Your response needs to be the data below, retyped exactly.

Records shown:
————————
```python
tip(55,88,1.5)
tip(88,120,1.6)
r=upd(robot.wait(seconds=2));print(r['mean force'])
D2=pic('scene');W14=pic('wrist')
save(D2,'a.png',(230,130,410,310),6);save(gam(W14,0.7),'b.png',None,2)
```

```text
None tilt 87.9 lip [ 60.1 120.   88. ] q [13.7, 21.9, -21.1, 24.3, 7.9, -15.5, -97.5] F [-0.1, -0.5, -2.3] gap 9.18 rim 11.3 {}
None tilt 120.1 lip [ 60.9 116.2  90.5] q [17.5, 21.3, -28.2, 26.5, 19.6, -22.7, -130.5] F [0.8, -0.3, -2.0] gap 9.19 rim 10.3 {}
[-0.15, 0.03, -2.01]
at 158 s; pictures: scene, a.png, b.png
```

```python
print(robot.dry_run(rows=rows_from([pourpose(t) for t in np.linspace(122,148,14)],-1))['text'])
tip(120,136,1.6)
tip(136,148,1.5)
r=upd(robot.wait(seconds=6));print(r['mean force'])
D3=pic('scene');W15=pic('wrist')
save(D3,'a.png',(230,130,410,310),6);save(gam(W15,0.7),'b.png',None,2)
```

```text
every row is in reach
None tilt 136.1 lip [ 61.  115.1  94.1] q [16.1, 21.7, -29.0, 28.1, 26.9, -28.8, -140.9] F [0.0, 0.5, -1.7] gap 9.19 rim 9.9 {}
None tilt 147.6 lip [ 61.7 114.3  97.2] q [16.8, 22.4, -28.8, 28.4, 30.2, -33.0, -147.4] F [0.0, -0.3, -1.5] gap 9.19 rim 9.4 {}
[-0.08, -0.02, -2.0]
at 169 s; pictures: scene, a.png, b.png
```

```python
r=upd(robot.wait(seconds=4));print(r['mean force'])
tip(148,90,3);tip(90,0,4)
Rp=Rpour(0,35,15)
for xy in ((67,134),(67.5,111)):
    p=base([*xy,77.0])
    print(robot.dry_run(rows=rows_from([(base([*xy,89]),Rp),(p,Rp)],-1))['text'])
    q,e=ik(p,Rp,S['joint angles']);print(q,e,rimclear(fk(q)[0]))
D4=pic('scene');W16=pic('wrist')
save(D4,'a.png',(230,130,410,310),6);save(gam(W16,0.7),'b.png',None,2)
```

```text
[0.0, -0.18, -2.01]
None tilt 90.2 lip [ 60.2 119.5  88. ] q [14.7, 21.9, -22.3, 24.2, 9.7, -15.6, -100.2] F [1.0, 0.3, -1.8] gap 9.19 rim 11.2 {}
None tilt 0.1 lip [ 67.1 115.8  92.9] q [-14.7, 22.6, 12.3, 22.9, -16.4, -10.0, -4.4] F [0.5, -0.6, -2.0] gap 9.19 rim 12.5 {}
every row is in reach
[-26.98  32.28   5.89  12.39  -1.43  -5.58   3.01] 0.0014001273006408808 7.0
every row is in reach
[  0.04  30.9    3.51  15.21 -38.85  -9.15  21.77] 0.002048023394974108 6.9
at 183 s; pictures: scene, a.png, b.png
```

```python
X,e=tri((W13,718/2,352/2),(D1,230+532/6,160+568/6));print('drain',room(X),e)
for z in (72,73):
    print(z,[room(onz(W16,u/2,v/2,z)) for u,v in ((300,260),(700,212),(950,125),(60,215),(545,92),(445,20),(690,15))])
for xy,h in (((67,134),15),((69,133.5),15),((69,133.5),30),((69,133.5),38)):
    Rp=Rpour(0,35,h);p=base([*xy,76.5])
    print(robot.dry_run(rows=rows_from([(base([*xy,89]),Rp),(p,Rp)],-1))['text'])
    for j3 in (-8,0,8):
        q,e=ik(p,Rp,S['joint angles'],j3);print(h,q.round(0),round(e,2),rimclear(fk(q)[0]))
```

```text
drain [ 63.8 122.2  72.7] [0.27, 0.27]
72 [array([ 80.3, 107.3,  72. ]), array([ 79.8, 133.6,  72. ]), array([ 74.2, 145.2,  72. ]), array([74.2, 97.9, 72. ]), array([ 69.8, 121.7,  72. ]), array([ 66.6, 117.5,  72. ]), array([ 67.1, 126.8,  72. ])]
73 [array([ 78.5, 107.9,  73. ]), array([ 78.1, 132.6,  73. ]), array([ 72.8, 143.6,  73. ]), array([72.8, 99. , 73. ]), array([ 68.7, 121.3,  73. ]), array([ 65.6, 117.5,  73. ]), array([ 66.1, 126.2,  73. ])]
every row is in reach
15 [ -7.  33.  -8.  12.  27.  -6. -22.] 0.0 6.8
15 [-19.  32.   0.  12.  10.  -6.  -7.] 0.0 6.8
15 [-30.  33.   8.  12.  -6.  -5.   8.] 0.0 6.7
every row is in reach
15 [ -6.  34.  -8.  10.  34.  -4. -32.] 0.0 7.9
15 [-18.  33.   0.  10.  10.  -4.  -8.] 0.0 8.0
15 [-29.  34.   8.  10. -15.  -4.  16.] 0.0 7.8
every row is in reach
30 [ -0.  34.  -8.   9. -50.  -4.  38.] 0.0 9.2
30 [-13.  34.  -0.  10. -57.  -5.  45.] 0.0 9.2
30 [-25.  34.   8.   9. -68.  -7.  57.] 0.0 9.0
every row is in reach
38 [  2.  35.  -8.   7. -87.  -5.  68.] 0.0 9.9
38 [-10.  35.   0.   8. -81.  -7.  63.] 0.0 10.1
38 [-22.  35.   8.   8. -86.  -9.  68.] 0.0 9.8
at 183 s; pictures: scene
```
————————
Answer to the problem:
```python
tip(55,88,1.5)
tip(88,120,1.6)
r=upd(robot.wait(seconds=2));print(r['mean force'])
D2=pic('scene');W14=pic('wrist')
save(D2,'a.png',(230,130,410,310),6);save(gam(W14,0.7),'b.png',None,2)
```

```text
None tilt 87.9 lip [ 60.1 120.   88. ] q [13.7, 21.9, -21.1, 24.3, 7.9, -15.5, -97.5] F [-0.1, -0.5, -2.3] gap 9.18 rim 11.3 {}
None tilt 120.1 lip [ 60.9 116.2  90.5] q [17.5, 21.3, -28.2, 26.5, 19.6, -22.7, -130.5] F [0.8, -0.3, -2.0] gap 9.19 rim 10.3 {}
[-0.15, 0.03, -2.01]
at 158 s; pictures: scene, a.png, b.png
```

```python
print(robot.dry_run(rows=rows_from([pourpose(t) for t in np.linspace(122,148,14)],-1))['text'])
tip(120,136,1.6)
tip(136,148,1.5)
r=upd(robot.wait(seconds=6));print(r['mean force'])
D3=pic('scene');W15=pic('wrist')
save(D3,'a.png',(230,130,410,310),6);save(gam(W15,0.7),'b.png',None,2)
```

```text
every row is in reach
None tilt 136.1 lip [ 61.  115.1  94.1] q [16.1, 21.7, -29.0, 28.1, 26.9, -28.8, -140.9] F [0.0, 0.5, -1.7] gap 9.19 rim 9.9 {}
None tilt 147.6 lip [ 61.7 114.3  97.2] q [16.8, 22.4, -28.8, 28.4, 30.2, -33.0, -147.4] F [0.0, -0.3, -1.5] gap 9.19 rim 9.4 {}
[-0.08, -0.02, -2.0]
at 169 s; pictures: scene, a.png, b.png
```

```python
r=upd(robot.wait(seconds=4));print(r['mean force'])
tip(148,90,3);tip(90,0,4)
Rp=Rpour(0,35,15)
for xy in ((67,134),(67.5,111)):
    p=base([*xy,77.0])
    print(robot.dry_run(rows=rows_from([(base([*xy,89]),Rp),(p,Rp)],-1))['text'])
    q,e=ik(p,Rp,S['joint angles']);print(q,e,rimclear(fk(q)[0]))
D4=pic('scene');W16=pic('wrist')
save(D4,'a.png',(230,130,410,310),6);save(gam(W16,0.7),'b.png',None,2)
```

```text
[0.0, -0.18, -2.01]
None tilt 90.2 lip [ 60.2 119.5  88. ] q [14.7, 21.9, -22.3, 24.2, 9.7, -15.6, -100.2] F [1.0, 0.3, -1.8] gap 9.19 rim 11.2 {}
None tilt 0.1 lip [ 67.1 115.8  92.9] q [-14.7, 22.6, 12.3, 22.9, -16.4, -10.0, -4.4] F [0.5, -0.6, -2.0] gap 9.19 rim 12.5 {}
every row is in reach
[-26.98  32.28   5.89  12.39  -1.43  -5.58   3.01] 0.0014001273006408808 7.0
every row is in reach
[  0.04  30.9    3.51  15.21 -38.85  -9.15  21.77] 0.002048023394974108 6.9
at 183 s; pictures: scene, a.png, b.png
```

```python
X,e=tri((W13,718/2,352/2),(D1,230+532/6,160+568/6));print('drain',room(X),e)
for z in (72,73):
    print(z,[room(onz(W16,u/2,v/2,z)) for u,v in ((300,260),(700,212),(950,125),(60,215),(545,92),(445,20),(690,15))])
for xy,h in (((67,134),15),((69,133.5),15),((69,133.5),30),((69,133.5),38)):
    Rp=Rpour(0,35,h);p=base([*xy,76.5])
    print(robot.dry_run(rows=rows_from([(base([*xy,89]),Rp),(p,Rp)],-1))['text'])
    for j3 in (-8,0,8):
        q,e=ik(p,Rp,S['joint angles'],j3);print(h,q.round(0),round(e,2),rimclear(fk(q)[0]))
```

```text
drain [ 63.8 122.2  72.7] [0.27, 0.27]
72 [array([ 80.3, 107.3,  72. ]), array([ 79.8, 133.6,  72. ]), array([ 74.2, 145.2,  72. ]), array([74.2, 97.9, 72. ]), array([ 69.8, 121.7,  72. ]), array([ 66.6, 117.5,  72. ]), array([ 67.1, 126.8,  72. ])]
73 [array([ 78.5, 107.9,  73. ]), array([ 78.1, 132.6,  73. ]), array([ 72.8, 143.6,  73. ]), array([72.8, 99. , 73. ]), array([ 68.7, 121.3,  73. ]), array([ 65.6, 117.5,  73. ]), array([ 66.1, 126.2,  73. ])]
every row is in reach
15 [ -7.  33.  -8.  12.  27.  -6. -22.] 0.0 6.8
15 [-19.  32.   0.  12.  10.  -6.  -7.] 0.0 6.8
15 [-30.  33.   8.  12.  -6.  -5.   8.] 0.0 6.7
every row is in reach
15 [ -6.  34.  -8.  10.  34.  -4. -32.] 0.0 7.9
15 [-18.  33.   0.  10.  10.  -4.  -8.] 0.0 8.0
15 [-29.  34.   8.  10. -15.  -4.  16.] 0.0 7.8
every row is in reach
30 [ -0.  34.  -8.   9. -50.  -4.  38.] 0.0 9.2
30 [-13.  34.  -0.  10. -57.  -5.  45.] 0.0 9.2
30 [-25.  34.   8.   9. -68.  -7.  57.] 0.0 9.0
every row is in reach
38 [  2.  35.  -8.   7. -87.  -5.  68.] 0.0 9.9
38 [-10.  35.   0.   8. -81.  -7.  63.] 0.0 10.1
38 [-22.  35.   8.   8. -86.  -9.  68.] 0.0 9.8
at 183 s; pictures: scene
```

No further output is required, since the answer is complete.